War-torn South Sudan is hoping to attract investors mainly in the oil sector and revive its battered economy after joining the African Trade Insurance Agency (ATI).
Joining ATI gives companies and investors willing to venture into the high-risk nation the ability to explore for opportunities, which in return may help resuscitate the country’s economy.
The Pan-African investment and commercial risk insurance provider covers risks ranging from breach of contract to non-payment and government expropriation.
Its products make cross-border investments attractive to lenders, traders and equity investors, and ultimately they help increase foreign direct investments into the continent.
“We look forward to partnering with South Sudan to help the country build a stable and strong economy,” said ATI chief executive George Otieno.
South Sudan becomes the 14th African country to become a member of ATI.
The African Development Bank provided the financial support of $7.8 million share capital that made it possible for the country to join the agency.
Last year ATI supported in excess of $2 billion in insured trade and investments across Africa.
The move comes barely a fortnight after warring factions signed a ceasefire to bring an end to three years of hostilities but which seems to be crumbling.
The political instability and prolonged fighting between government forces and rebels have crippled the economy that is entirely dependent on oil revenue.

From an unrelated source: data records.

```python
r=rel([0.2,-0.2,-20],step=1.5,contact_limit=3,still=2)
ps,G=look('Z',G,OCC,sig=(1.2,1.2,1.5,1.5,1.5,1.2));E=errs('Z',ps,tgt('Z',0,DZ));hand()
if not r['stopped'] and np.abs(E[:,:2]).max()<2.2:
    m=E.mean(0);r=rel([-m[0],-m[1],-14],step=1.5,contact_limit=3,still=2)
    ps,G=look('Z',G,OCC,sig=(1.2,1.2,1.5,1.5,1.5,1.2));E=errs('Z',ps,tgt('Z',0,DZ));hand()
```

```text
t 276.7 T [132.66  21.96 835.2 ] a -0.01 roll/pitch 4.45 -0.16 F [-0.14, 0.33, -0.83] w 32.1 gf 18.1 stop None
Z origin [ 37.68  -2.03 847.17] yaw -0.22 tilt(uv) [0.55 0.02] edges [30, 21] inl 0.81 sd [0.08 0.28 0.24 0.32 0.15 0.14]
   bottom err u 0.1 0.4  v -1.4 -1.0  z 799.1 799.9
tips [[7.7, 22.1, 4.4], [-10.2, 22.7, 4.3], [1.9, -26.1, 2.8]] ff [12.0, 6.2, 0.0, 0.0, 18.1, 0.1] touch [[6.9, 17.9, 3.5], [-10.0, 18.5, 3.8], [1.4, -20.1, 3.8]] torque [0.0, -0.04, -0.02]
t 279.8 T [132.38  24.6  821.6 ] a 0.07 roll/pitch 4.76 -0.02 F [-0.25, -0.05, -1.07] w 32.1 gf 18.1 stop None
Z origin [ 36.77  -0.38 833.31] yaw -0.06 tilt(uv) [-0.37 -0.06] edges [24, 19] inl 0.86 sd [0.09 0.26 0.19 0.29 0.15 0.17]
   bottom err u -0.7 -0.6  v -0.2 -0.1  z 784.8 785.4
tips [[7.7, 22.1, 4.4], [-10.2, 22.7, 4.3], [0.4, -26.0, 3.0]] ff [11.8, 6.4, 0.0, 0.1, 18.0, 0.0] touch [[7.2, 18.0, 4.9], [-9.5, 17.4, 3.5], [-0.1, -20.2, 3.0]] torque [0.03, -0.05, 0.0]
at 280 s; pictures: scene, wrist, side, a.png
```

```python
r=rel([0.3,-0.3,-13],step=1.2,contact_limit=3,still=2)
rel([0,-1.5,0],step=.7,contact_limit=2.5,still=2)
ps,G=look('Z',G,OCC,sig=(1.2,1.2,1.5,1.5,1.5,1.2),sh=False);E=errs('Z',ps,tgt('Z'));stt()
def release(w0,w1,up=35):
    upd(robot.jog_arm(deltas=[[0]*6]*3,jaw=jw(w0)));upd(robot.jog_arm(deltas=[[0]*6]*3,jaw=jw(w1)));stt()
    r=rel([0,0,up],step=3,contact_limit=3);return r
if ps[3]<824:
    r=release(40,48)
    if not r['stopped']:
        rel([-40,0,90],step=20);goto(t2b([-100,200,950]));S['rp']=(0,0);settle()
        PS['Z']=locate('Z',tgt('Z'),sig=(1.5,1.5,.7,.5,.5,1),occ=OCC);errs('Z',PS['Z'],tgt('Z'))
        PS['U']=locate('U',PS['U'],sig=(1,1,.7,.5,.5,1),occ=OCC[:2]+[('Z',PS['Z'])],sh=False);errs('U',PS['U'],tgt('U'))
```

South Sudan is feeling the pain of insecurity particularly in oilfield zones with investors giving the country a wide berth at a time when it desperately needs resources for exploration activities and building of refineries and pipelines to enable the country benefit fully from its vast crude potential.
The country estimates the current 3.5 billion barrels of recoverable crude reserves represents only 30 per cent of its oil potential, with 70 per cent remaining unexplored. South Sudan also has three trillion cubic metres of recoverable natural gas.
A report by the World Bank contends that over the past two years, South Sudan has displayed all the signs of macroeconomic collapse with output contracting and inflation and parallel exchange market premium spiralling.
“Six years after independence, South Sudan remains one of the world’s most conflict-affected and fragile countries, unable to emerge from cycles of violence,” states the South Sudan Economic Update 2017.
It adds that during the 2016/17 financial year, the country’s GDP is estimated to have contracted by about 11 per cent due to conflict, oil production disruptions and below-average agriculture production.
The conflict has ignited a humanitarian crisis with donors appealing for $1.7 billion to provide critical and life-saving assistance to six million people.